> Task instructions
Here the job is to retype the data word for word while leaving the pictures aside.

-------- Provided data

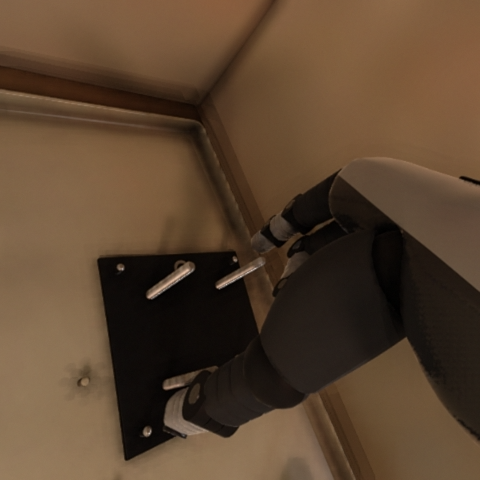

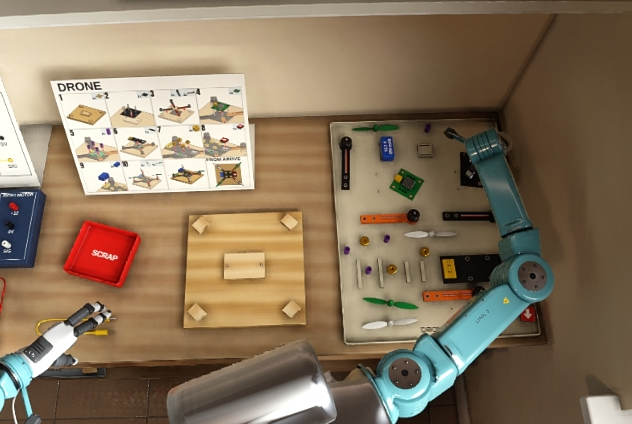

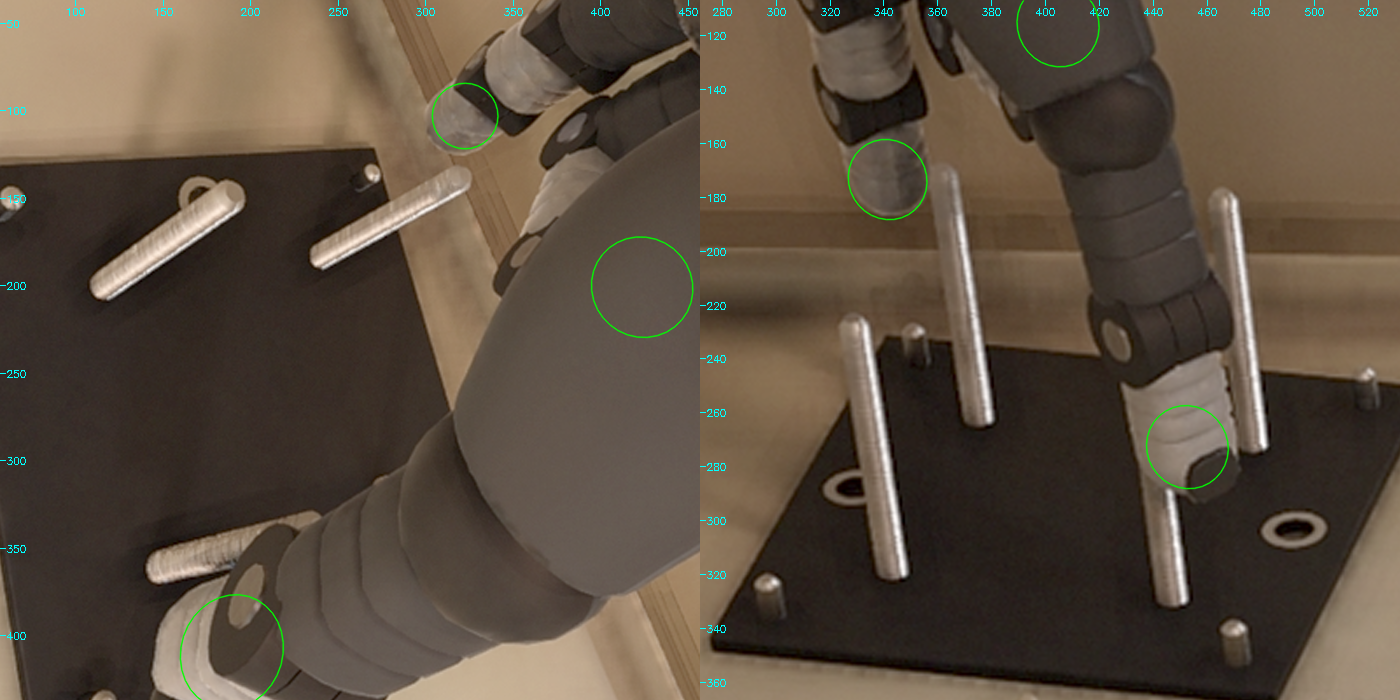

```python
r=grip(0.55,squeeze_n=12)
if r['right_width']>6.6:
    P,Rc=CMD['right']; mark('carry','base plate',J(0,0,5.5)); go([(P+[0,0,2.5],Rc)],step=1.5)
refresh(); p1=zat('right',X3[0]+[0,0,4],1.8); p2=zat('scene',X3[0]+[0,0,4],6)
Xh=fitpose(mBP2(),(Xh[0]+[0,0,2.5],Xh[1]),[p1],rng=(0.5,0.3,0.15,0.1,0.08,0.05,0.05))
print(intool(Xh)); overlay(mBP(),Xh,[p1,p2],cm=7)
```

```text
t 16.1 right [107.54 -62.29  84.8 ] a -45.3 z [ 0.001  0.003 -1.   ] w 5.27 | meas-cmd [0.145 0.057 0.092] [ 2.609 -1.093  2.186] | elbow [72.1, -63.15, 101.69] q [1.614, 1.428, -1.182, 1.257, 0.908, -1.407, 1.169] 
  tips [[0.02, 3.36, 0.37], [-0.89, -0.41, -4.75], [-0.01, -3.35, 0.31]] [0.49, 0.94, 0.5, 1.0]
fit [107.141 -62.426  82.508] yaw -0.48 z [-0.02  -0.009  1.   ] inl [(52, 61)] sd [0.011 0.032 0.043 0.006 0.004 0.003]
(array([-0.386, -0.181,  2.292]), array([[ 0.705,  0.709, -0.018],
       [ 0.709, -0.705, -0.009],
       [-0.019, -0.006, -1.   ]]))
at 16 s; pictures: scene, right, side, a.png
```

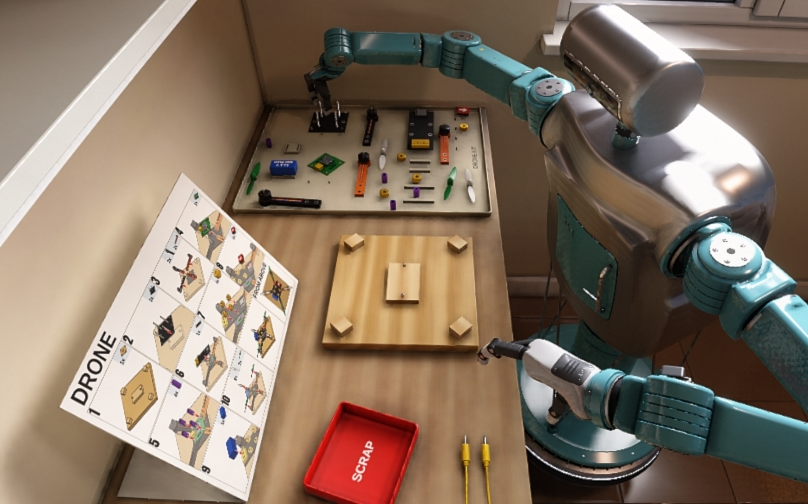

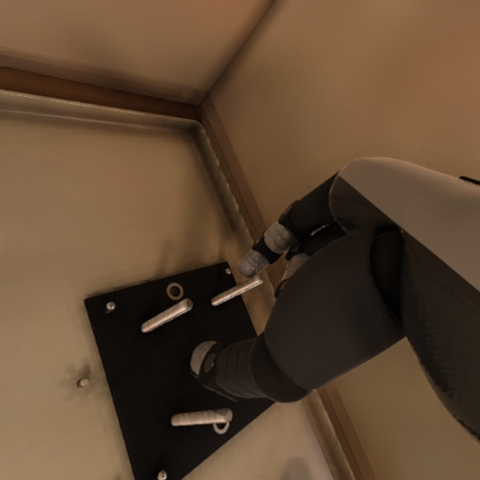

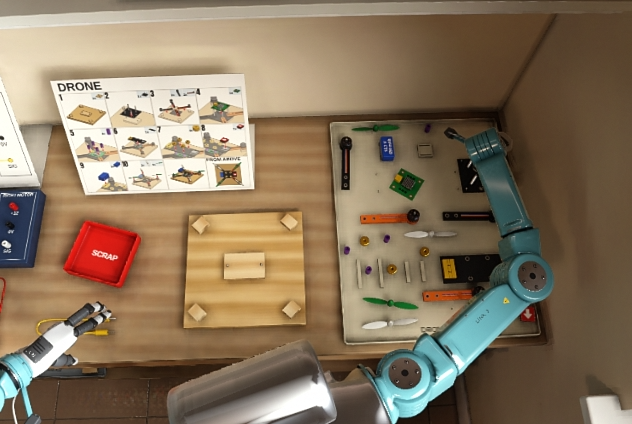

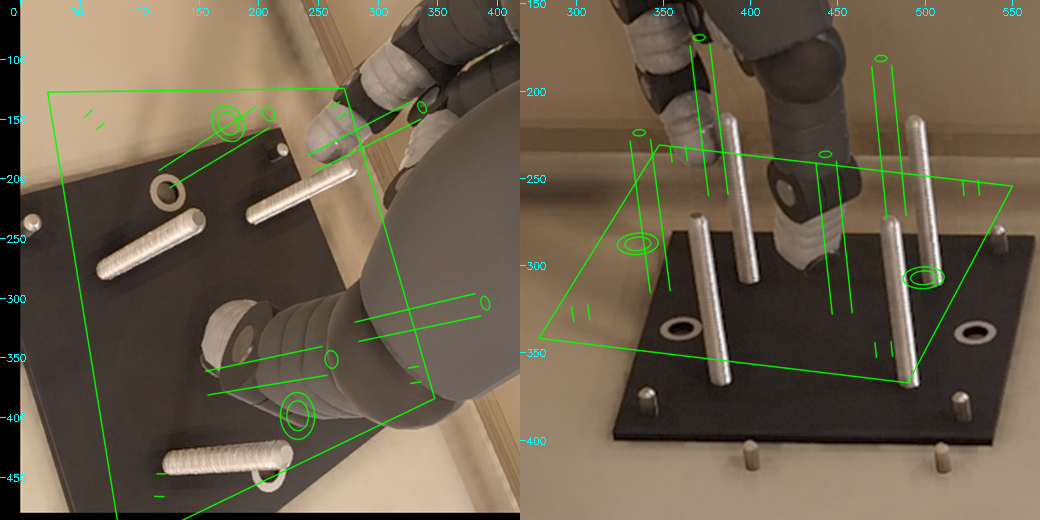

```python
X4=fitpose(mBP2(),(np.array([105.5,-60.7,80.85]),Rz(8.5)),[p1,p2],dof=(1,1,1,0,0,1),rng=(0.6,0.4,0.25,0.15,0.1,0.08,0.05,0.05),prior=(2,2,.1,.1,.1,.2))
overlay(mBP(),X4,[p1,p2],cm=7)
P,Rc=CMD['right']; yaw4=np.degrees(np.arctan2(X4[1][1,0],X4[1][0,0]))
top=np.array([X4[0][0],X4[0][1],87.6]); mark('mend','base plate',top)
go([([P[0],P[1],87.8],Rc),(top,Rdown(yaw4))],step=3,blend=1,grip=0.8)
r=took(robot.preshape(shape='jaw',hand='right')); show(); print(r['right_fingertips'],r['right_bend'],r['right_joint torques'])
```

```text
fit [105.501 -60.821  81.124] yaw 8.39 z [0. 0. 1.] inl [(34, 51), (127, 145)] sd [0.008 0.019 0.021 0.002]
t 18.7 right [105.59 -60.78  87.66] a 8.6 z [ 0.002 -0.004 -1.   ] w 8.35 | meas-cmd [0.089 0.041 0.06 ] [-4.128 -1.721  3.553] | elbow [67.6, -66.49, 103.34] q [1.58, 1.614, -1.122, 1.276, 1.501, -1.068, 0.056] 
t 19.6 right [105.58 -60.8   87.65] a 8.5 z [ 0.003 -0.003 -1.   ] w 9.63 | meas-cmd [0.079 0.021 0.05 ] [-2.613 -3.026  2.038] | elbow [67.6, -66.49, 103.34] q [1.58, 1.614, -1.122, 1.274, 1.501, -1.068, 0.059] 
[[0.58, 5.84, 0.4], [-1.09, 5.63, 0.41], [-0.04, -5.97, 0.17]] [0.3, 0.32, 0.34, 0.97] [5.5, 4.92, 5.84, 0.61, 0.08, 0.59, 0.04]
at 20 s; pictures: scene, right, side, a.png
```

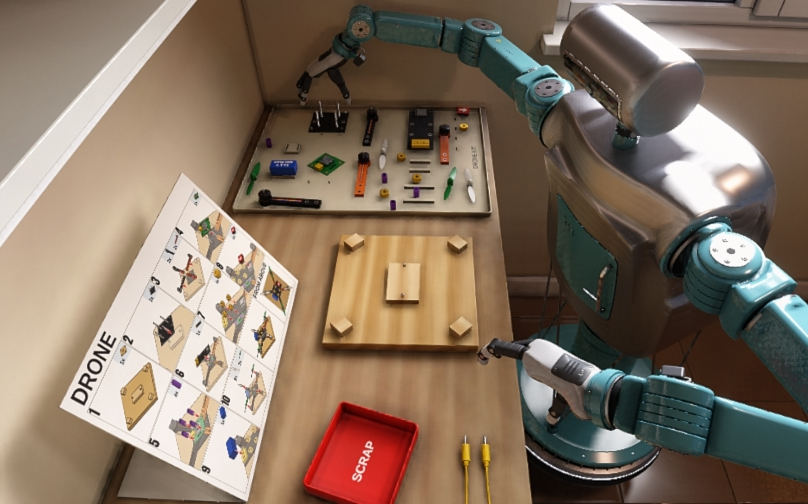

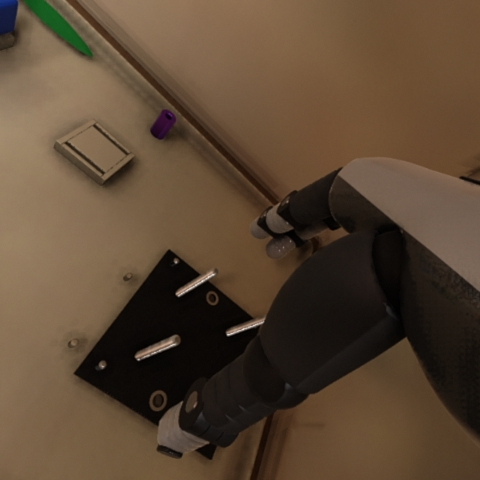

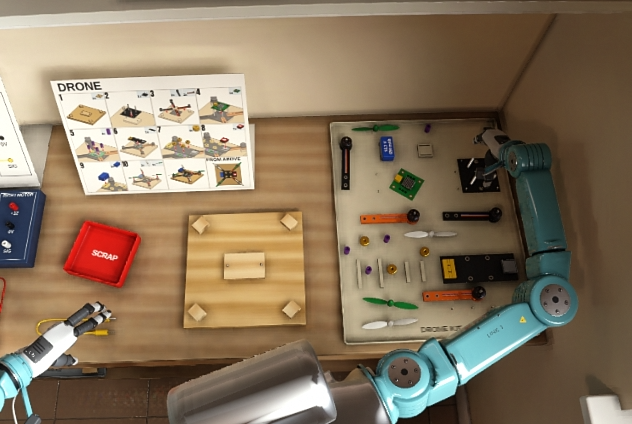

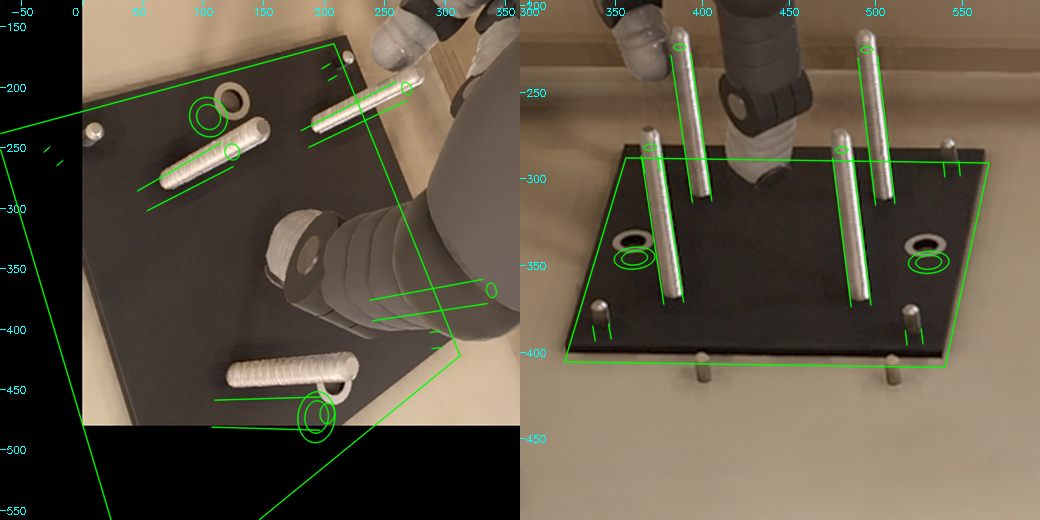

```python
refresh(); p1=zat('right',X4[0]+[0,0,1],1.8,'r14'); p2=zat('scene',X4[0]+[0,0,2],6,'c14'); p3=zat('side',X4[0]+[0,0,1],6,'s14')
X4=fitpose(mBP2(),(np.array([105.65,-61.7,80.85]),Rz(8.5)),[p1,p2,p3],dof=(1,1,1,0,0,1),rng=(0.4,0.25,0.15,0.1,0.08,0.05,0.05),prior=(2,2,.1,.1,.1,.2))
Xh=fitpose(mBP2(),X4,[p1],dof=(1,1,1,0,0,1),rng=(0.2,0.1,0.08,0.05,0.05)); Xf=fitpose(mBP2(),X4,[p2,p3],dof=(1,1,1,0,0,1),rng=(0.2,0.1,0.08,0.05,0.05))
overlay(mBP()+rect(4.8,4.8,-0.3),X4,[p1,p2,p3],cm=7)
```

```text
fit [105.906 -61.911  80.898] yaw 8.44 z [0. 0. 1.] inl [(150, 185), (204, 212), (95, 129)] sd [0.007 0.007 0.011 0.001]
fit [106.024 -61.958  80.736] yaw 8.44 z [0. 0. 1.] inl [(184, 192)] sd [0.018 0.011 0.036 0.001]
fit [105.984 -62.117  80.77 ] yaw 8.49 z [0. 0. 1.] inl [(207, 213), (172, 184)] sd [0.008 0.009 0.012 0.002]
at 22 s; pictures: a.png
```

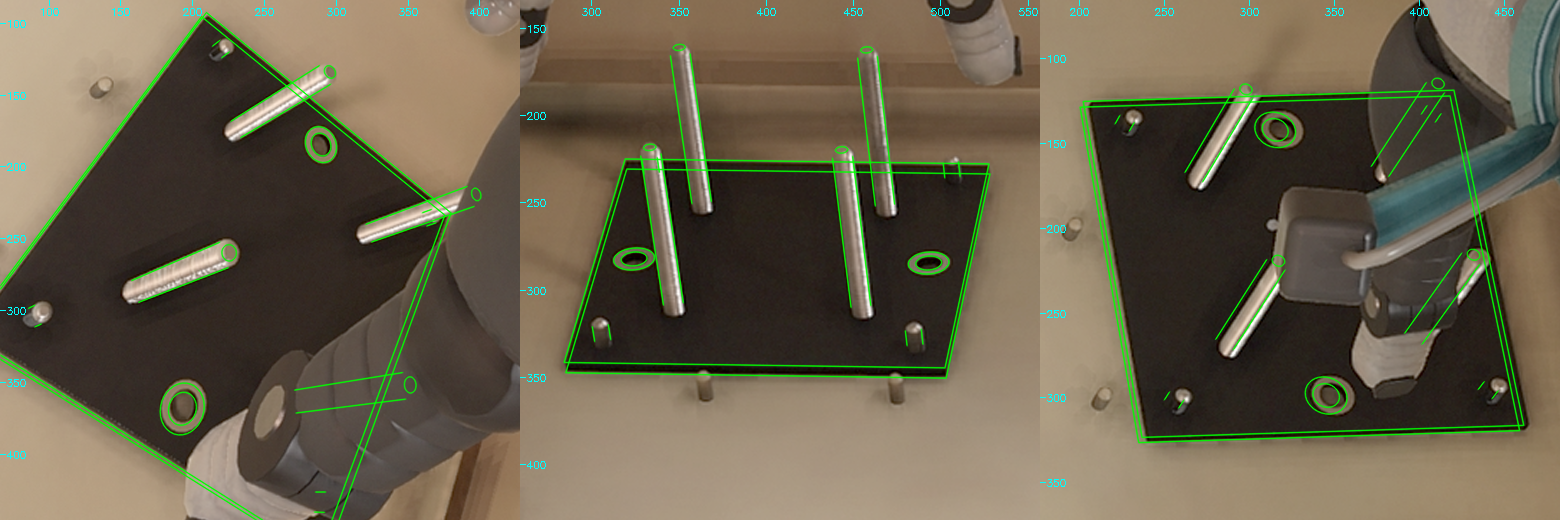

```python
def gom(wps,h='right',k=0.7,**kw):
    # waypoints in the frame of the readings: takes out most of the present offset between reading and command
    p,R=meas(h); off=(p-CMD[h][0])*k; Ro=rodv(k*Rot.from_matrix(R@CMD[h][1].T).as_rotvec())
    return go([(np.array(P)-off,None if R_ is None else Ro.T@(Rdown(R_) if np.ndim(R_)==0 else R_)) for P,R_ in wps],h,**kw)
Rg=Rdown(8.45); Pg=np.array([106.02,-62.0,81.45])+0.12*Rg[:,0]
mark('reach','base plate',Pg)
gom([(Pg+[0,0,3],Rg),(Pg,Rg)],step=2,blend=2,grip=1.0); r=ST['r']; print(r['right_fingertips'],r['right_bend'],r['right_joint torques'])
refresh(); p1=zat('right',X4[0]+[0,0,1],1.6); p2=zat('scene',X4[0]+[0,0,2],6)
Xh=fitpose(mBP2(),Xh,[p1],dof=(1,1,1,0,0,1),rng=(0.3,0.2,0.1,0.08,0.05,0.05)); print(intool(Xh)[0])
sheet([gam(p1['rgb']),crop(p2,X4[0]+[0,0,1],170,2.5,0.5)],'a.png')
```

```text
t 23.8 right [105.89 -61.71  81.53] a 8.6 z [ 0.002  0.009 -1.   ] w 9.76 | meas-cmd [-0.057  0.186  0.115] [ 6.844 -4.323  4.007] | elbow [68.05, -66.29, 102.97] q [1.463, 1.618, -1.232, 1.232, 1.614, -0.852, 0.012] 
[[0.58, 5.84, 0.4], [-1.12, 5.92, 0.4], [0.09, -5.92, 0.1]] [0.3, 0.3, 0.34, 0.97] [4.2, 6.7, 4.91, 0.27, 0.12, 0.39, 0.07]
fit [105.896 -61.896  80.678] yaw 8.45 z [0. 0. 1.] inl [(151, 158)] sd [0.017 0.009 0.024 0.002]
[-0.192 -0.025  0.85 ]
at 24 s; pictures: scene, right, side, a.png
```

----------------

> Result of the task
```python
r=grip(0.55,squeeze_n=12)
if r['right_width']>6.6:
    P,Rc=CMD['right']; mark('carry','base plate',J(0,0,5.5)); go([(P+[0,0,2.5],Rc)],step=1.5)
refresh(); p1=zat('right',X3[0]+[0,0,4],1.8); p2=zat('scene',X3[0]+[0,0,4],6)
Xh=fitpose(mBP2(),(Xh[0]+[0,0,2.5],Xh[1]),[p1],rng=(0.5,0.3,0.15,0.1,0.08,0.05,0.05))
print(intool(Xh)); overlay(mBP(),Xh,[p1,p2],cm=7)
```

```text
t 16.1 right [107.54 -62.29  84.8 ] a -45.3 z [ 0.001  0.003 -1.   ] w 5.27 | meas-cmd [0.145 0.057 0.092] [ 2.609 -1.093  2.186] | elbow [72.1, -63.15, 101.69] q [1.614, 1.428, -1.182, 1.257, 0.908, -1.407, 1.169] 
  tips [[0.02, 3.36, 0.37], [-0.89, -0.41, -4.75], [-0.01, -3.35, 0.31]] [0.49, 0.94, 0.5, 1.0]
fit [107.141 -62.426  82.508] yaw -0.48 z [-0.02  -0.009  1.   ] inl [(52, 61)] sd [0.011 0.032 0.043 0.006 0.004 0.003]
(array([-0.386, -0.181,  2.292]), array([[ 0.705,  0.709, -0.018],
       [ 0.709, -0.705, -0.009],
       [-0.019, -0.006, -1.   ]]))
at 16 s; pictures: scene, right, side, a.png
```





```python
X4=fitpose(mBP2(),(np.array([105.5,-60.7,80.85]),Rz(8.5)),[p1,p2],dof=(1,1,1,0,0,1),rng=(0.6,0.4,0.25,0.15,0.1,0.08,0.05,0.05),prior=(2,2,.1,.1,.1,.2))
overlay(mBP(),X4,[p1,p2],cm=7)
P,Rc=CMD['right']; yaw4=np.degrees(np.arctan2(X4[1][1,0],X4[1][0,0]))
top=np.array([X4[0][0],X4[0][1],87.6]); mark('mend','base plate',top)
go([([P[0],P[1],87.8],Rc),(top,Rdown(yaw4))],step=3,blend=1,grip=0.8)
r=took(robot.preshape(shape='jaw',hand='right')); show(); print(r['right_fingertips'],r['right_bend'],r['right_joint torques'])
```

```text
fit [105.501 -60.821  81.124] yaw 8.39 z [0. 0. 1.] inl [(34, 51), (127, 145)] sd [0.008 0.019 0.021 0.002]
t 18.7 right [105.59 -60.78  87.66] a 8.6 z [ 0.002 -0.004 -1.   ] w 8.35 | meas-cmd [0.089 0.041 0.06 ] [-4.128 -1.721  3.553] | elbow [67.6, -66.49, 103.34] q [1.58, 1.614, -1.122, 1.276, 1.501, -1.068, 0.056] 
t 19.6 right [105.58 -60.8   87.65] a 8.5 z [ 0.003 -0.003 -1.   ] w 9.63 | meas-cmd [0.079 0.021 0.05 ] [-2.613 -3.026  2.038] | elbow [67.6, -66.49, 103.34] q [1.58, 1.614, -1.122, 1.274, 1.501, -1.068, 0.059] 
[[0.58, 5.84, 0.4], [-1.09, 5.63, 0.41], [-0.04, -5.97, 0.17]] [0.3, 0.32, 0.34, 0.97] [5.5, 4.92, 5.84, 0.61, 0.08, 0.59, 0.04]
at 20 s; pictures: scene, right, side, a.png
```





```python
refresh(); p1=zat('right',X4[0]+[0,0,1],1.8,'r14'); p2=zat('scene',X4[0]+[0,0,2],6,'c14'); p3=zat('side',X4[0]+[0,0,1],6,'s14')
X4=fitpose(mBP2(),(np.array([105.65,-61.7,80.85]),Rz(8.5)),[p1,p2,p3],dof=(1,1,1,0,0,1),rng=(0.4,0.25,0.15,0.1,0.08,0.05,0.05),prior=(2,2,.1,.1,.1,.2))
Xh=fitpose(mBP2(),X4,[p1],dof=(1,1,1,0,0,1),rng=(0.2,0.1,0.08,0.05,0.05)); Xf=fitpose(mBP2(),X4,[p2,p3],dof=(1,1,1,0,0,1),rng=(0.2,0.1,0.08,0.05,0.05))
overlay(mBP()+rect(4.8,4.8,-0.3),X4,[p1,p2,p3],cm=7)
```

```text
fit [105.906 -61.911  80.898] yaw 8.44 z [0. 0. 1.] inl [(150, 185), (204, 212), (95, 129)] sd [0.007 0.007 0.011 0.001]
fit [106.024 -61.958  80.736] yaw 8.44 z [0. 0. 1.] inl [(184, 192)] sd [0.018 0.011 0.036 0.001]
fit [105.984 -62.117  80.77 ] yaw 8.49 z [0. 0. 1.] inl [(207, 213), (172, 184)] sd [0.008 0.009 0.012 0.002]
at 22 s; pictures: a.png
```


```python
def gom(wps,h='right',k=0.7,**kw):
    # waypoints in the frame of the readings: takes out most of the present offset between reading and command
    p,R=meas(h); off=(p-CMD[h][0])*k; Ro=rodv(k*Rot.from_matrix(R@CMD[h][1].T).as_rotvec())
    return go([(np.array(P)-off,None if R_ is None else Ro.T@(Rdown(R_) if np.ndim(R_)==0 else R_)) for P,R_ in wps],h,**kw)
Rg=Rdown(8.45); Pg=np.array([106.02,-62.0,81.45])+0.12*Rg[:,0]
mark('reach','base plate',Pg)
gom([(Pg+[0,0,3],Rg),(Pg,Rg)],step=2,blend=2,grip=1.0); r=ST['r']; print(r['right_fingertips'],r['right_bend'],r['right_joint torques'])
refresh(); p1=zat('right',X4[0]+[0,0,1],1.6); p2=zat('scene',X4[0]+[0,0,2],6)
Xh=fitpose(mBP2(),Xh,[p1],dof=(1,1,1,0,0,1),rng=(0.3,0.2,0.1,0.08,0.05,0.05)); print(intool(Xh)[0])
sheet([gam(p1['rgb']),crop(p2,X4[0]+[0,0,1],170,2.5,0.5)],'a.png')
```

```text
t 23.8 right [105.89 -61.71  81.53] a 8.6 z [ 0.002  0.009 -1.   ] w 9.76 | meas-cmd [-0.057  0.186  0.115] [ 6.844 -4.323  4.007] | elbow [68.05, -66.29, 102.97] q [1.463, 1.618, -1.232, 1.232, 1.614, -0.852, 0.012] 
[[0.58, 5.84, 0.4], [-1.12, 5.92, 0.4], [0.09, -5.92, 0.1]] [0.3, 0.3, 0.34, 0.97] [4.2, 6.7, 4.91, 0.27, 0.12, 0.39, 0.07]
fit [105.896 -61.896  80.678] yaw 8.45 z [0. 0. 1.] inl [(151, 158)] sd [0.017 0.009 0.024 0.002]
[-0.192 -0.025  0.85 ]
at 24 s; pictures: scene, right, side, a.png
```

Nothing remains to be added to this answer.